Die ehemalige Reha-Klinik in Marmagen hat der Kreis gemietet, um für den Katastrophenfall gerüstet zu sein. In dem Gebäude könnte beispielsweise eine Covid-19-Ambulanz eingerichtet werden, um für Entlastung zu sorgen.

Nettersheim-Marmagen – Das Display am Telefon zeigt die Durchwahl 343. Der Stempelträger daneben ist gefüllt. Das Ergometer zwar in die Jahre gekommen, aber funktionsfähig. Die komplette Eifelhöhen-Klinik wirkt, als sei sie in einen Dornröschenschlaf gefallen, die Zeit stehen geblieben. Das kann sich aber schon buchstäblich morgen ändern. Der Kreis Euskirchen hat die Eifelhöhen-Klinik gemietet, um für den Katastrophenfall gerüstet zu sein. Die ehemalige Reha-Klinik ist als Entlastungseinrichtung für stationäre medizinische Betreuung, stationäre und ambulante Pflege und gegebenenfalls auch ambulante medizinische Versorgung angemietet worden.
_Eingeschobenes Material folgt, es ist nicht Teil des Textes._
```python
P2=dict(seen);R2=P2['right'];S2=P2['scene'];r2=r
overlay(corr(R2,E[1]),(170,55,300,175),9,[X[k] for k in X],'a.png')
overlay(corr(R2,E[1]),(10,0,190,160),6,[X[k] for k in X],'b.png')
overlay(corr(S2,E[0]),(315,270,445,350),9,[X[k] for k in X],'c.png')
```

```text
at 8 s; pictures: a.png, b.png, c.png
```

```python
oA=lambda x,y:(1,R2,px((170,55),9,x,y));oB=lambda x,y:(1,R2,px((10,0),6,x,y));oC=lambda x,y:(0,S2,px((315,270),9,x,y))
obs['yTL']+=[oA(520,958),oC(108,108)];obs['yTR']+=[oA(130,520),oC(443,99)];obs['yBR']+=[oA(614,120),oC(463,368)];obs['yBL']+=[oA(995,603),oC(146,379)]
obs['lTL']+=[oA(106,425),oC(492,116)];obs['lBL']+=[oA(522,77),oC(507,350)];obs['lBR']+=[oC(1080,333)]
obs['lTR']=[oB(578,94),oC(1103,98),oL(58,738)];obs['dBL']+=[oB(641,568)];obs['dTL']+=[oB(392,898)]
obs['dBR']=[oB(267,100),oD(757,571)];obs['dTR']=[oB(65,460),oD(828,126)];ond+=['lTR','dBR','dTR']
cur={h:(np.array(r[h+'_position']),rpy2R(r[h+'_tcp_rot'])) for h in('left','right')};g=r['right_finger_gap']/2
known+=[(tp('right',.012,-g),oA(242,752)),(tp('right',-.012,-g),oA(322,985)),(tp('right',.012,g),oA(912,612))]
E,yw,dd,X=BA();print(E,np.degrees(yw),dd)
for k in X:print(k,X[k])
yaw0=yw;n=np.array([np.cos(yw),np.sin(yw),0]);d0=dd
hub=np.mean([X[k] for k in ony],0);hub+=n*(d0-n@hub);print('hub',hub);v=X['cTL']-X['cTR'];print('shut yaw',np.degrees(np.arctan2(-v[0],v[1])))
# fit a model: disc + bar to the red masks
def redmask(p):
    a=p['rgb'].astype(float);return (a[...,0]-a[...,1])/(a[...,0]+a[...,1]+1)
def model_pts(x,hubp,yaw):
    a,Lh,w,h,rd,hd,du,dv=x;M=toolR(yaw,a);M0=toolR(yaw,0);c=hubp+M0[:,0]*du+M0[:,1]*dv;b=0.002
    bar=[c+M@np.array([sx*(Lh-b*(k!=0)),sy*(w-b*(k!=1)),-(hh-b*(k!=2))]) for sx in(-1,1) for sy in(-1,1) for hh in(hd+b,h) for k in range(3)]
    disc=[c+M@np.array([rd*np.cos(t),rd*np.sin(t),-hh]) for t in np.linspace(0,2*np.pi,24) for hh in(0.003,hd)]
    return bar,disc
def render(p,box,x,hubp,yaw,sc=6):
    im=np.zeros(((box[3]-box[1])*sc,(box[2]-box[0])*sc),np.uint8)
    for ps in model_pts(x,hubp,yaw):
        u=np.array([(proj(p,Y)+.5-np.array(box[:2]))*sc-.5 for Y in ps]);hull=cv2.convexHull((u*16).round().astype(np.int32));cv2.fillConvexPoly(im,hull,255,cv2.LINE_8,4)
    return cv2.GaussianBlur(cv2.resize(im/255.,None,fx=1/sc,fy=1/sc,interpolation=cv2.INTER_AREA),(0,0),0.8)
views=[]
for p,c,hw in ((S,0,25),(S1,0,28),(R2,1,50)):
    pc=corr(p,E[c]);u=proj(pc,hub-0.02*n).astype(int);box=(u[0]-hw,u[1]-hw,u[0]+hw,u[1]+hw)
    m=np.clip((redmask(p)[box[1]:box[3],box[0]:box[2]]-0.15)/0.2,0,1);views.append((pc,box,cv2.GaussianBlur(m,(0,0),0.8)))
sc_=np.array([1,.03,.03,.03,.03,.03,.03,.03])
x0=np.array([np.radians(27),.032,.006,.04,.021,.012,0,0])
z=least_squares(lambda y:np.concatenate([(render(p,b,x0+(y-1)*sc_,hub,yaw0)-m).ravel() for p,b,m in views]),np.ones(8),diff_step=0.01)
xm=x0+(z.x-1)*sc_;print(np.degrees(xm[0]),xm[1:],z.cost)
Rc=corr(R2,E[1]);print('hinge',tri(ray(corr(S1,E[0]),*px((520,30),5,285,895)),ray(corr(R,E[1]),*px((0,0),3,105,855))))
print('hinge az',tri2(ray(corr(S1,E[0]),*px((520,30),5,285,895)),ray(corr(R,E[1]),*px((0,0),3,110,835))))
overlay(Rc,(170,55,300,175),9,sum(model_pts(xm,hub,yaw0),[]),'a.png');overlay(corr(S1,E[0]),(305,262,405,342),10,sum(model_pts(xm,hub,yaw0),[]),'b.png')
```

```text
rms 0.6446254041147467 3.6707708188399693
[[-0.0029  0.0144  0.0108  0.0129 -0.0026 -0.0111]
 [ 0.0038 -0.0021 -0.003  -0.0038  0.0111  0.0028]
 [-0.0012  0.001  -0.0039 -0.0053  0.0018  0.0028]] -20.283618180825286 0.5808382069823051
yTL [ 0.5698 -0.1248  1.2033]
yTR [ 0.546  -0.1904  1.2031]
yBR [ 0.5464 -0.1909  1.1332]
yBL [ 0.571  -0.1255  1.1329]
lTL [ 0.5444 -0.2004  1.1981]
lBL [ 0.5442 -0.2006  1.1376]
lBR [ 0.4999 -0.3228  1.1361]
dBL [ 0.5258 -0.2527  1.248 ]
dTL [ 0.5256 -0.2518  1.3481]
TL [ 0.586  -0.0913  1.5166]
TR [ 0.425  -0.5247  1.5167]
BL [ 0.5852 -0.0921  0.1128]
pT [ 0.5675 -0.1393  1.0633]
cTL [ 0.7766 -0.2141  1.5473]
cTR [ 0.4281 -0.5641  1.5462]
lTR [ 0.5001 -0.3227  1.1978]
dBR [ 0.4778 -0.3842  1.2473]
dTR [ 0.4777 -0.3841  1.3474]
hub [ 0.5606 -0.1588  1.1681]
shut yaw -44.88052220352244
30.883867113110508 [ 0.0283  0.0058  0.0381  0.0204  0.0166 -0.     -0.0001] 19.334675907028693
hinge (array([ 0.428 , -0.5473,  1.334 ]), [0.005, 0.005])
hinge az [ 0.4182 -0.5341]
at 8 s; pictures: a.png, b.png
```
Neben den professionellen Katastrophenschützern aus der Kreisverwaltung Euskirchen sind auch die Hilfsorganisationen wie Deutsches Rotes Kreuz, Malteser Hilfsdienst, Johanniter Unfallhilfe, Technisches Hilfswerk und die Bundeswehr in das Projekt eingebunden. Mit im Boot sind auch die Stiftung „EvA“ aus Schleiden und die Ärzteschaft, die in einem Nebengebäude ein Covid-19-Behandlungszentrum betreiben will.

„Unübersichtliche Lage“

„Wir wollen das Gebäude möglichst gewinnbringend nutzen. Da es multifunktionell und flexibel aufgebaut ist, ist das auch möglich“, sagt Landrat Markus Ramers, der im Sommer bei der Entscheidung im Kreistag gegen einen Anmietung der Eifelhöhen-Klinik stimmte.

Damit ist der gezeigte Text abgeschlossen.